Ce matin nous allons continuer dans notre étude du chapitre 14 de 1 Corinthiens. Il y a deux semaines nous avons commencé à parler du don de parler en langues. Je vous ai expliqué la nature du don et le but du don. Aujourd'hui nous allons aller plus loin dans notre considération de ce sujet. Premièrement nous regarderons l'utilisation du don - comment est-ce que l'on doit s'en servir. Puis nous verrons les conséquences du don - l'effet que le don de parler en langues puisse avoir dans la vie de l'église. Pour finir nous parlerons de l'interprétation du don - qu'est-ce qui doit être fait pour rendre ce don utile pour l'ensemble de l'église.

Lisons ensemble 1 Corinthiens 14:1-40.

Je n'ai pas l'intention de faire un grand résumé de ce que j'ai dit dans le premier message sur le don de parler en langues. Vous pouvez le lire ici. Cependant, j'aimerais prendre quelques instants pour vous donner une définition du don tel que je le comprends suite à mon travail sur ce sujet. Entre parenthèses, nous nous trouvons, encore une fois, face à un sujet qui est assez controversé. Il existe plein d'avis différents sur la nature, le but et l'utilisation du don de parler en langues. Personne ne connait tout à ce sujet, il nous faut donc un peu d'humilité dans ce que nous disons, et faisons, en ce qui concerne ce don.
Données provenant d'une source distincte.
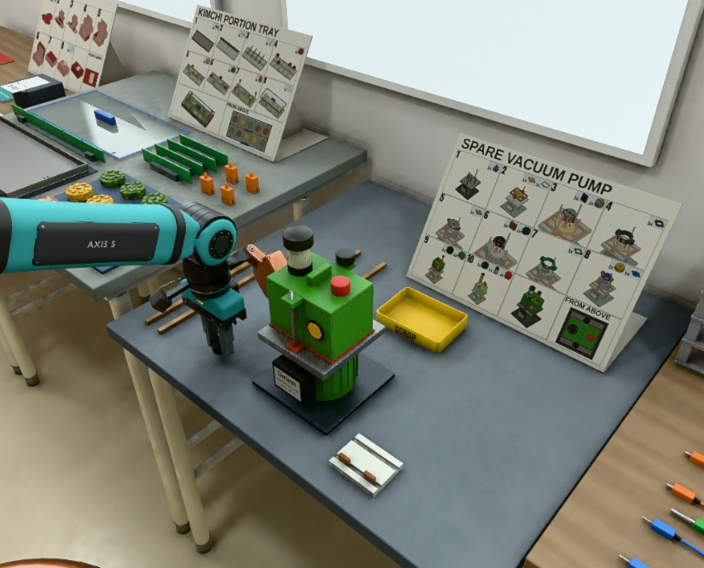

Voici la définition : Je crois que par ce don une personne parle dans une langue qu'il, ou elle, n'a jamais appris. Il est possible que la langue soit une langue humaine mais dans 1 Corinthiens c'est une langue totalement inconnue et sans précédent sur terre. Malgré cela, c'est une vraie langue avec structure et cohérence, même si nous ne pouvons pas le discerner - ce n'est pas juste parler "n'importe comment". En plus celui qui parle se maitrise dans ce qu'il dit, il n'a pas une langue galopante.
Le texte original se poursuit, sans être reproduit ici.